I relished the taste of sweet, sweet victory. It was cute when Hartley lost. Beating him was generally my favourite activity. 

"Aw, that's sad. Mate, homeboy, buddy, companion, comrade."

"Remind me to never compete with you in any word games."

"It's cute that you call it competing. Is it still a competition if the other person doesn't provide any sort of competition?"

Jace chuckled. "Hilarious."

"I thought so."

I let him inside the house with a flourish. So different to yesterday, when I'd almost been tempted to barricade the door, as if he was a psycho killer on his way to murder me and I was boarding up the house. He probably would've burnt it down. Like a dick. "Welcome to my humble abode."

"Neither you nor the abode is humble," Jace muttered.

I didn't argue. "Welcome to my ostentatious, deeply narcissistic abode! Please grab a stick from the entrance hall and stick it up your ass, as this is a requirement of all residents."

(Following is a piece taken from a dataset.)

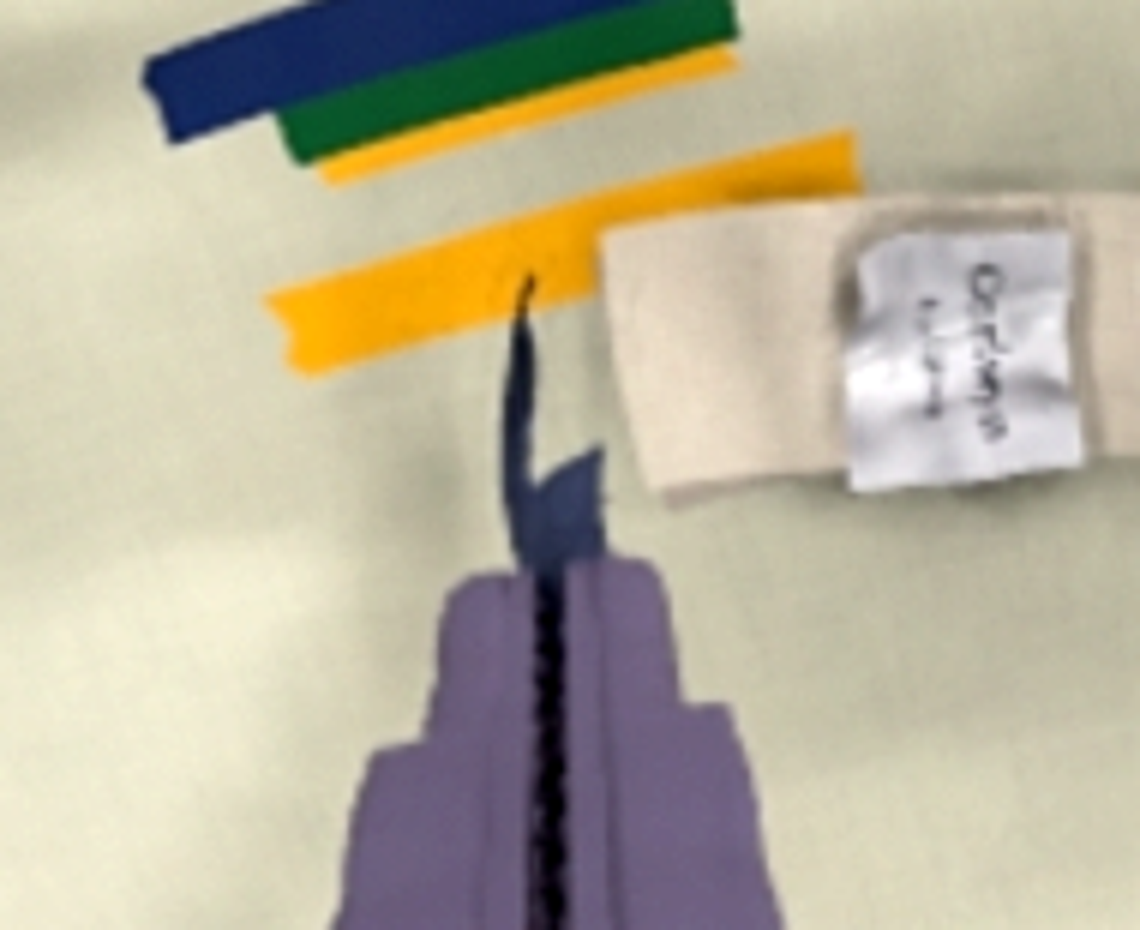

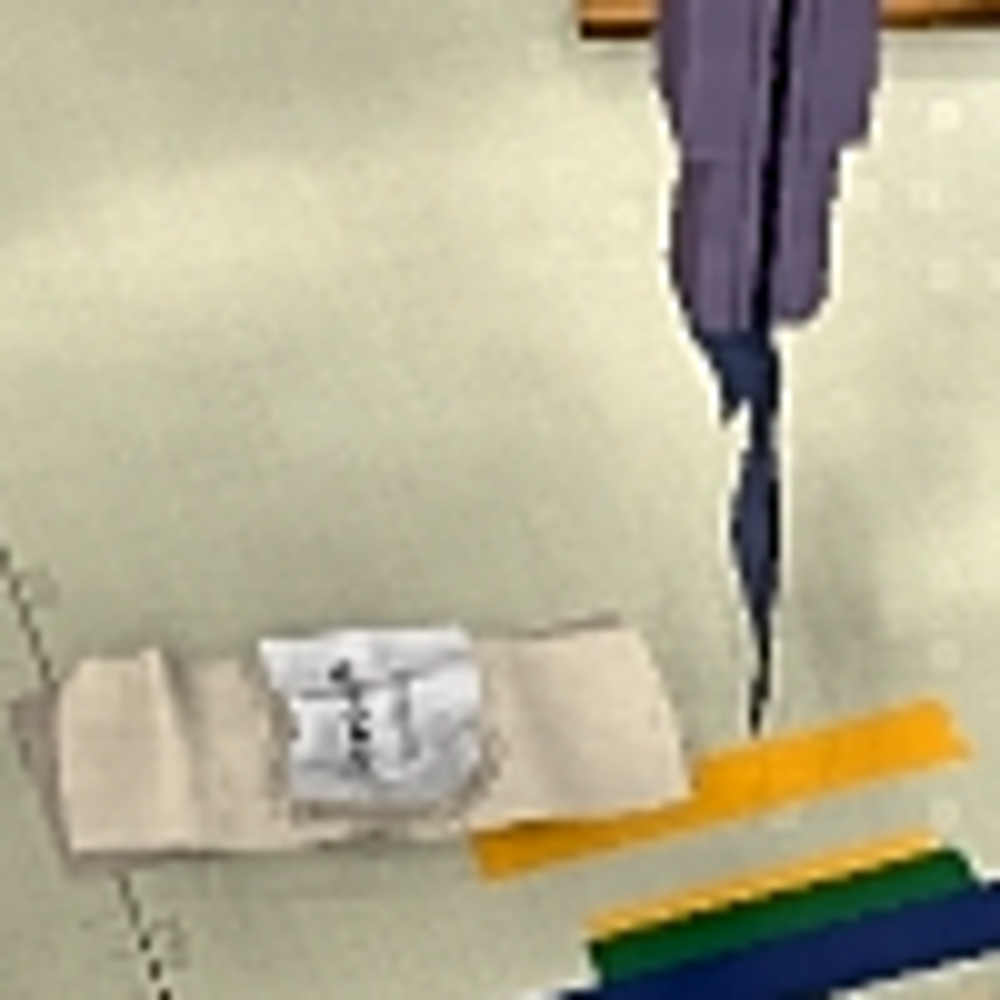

When Jace laughed, it was hearty, and genuine, and it made an unfamiliar warmth spread through my chest. Jace always laughed at my jokes, which was understandable, as I was undeniably hilarious, but it had never elicited this pleased reaction from me. 

This was new, and I did not like it.

"So that's what Reece Moore meant when he said you liked it a bit freaky," said Jace. "Up the ass, huh? Interesting."

I threw my hands up. Fucking Reece Moore. Why does he seem to feel the need to blab, constantly. No one asked, perv. "Reece is a douche, and I request that you don't listen to him, ever."

"No denial. Also interesting."

I threw an apple at him. He caught it. He was looking unbearably smug. Clearly, Reece's unnecessary tattling had gone around the whole school, if even Jace, who rarely participated in the gossip mill, had heard it. Like, honestly, who even cared what I liked? Reece was a shameless social climber. Messing around with me was not going to raise his social status, but he was obviously deluded if he thought telling everyone about me would. 

I hated Reece Moore deeply in this moment. "How come you got to date McKenna, and I got Reece Moore?"

"Because I have better taste."

"Wanna swap?"

Jace shrugged. "Reece has very nice hair."

He wasn't wrong. Reece had fabulous hair. Apparently, his hair had bewitching powers. Hadn't allowed me to see the asshole within. Like, seriously? Between telling Knight I'd touched Little Reece and telling Jace I liked it "freaky", which, ew, Reece Moore may as well write and publish a manifesto. Ew.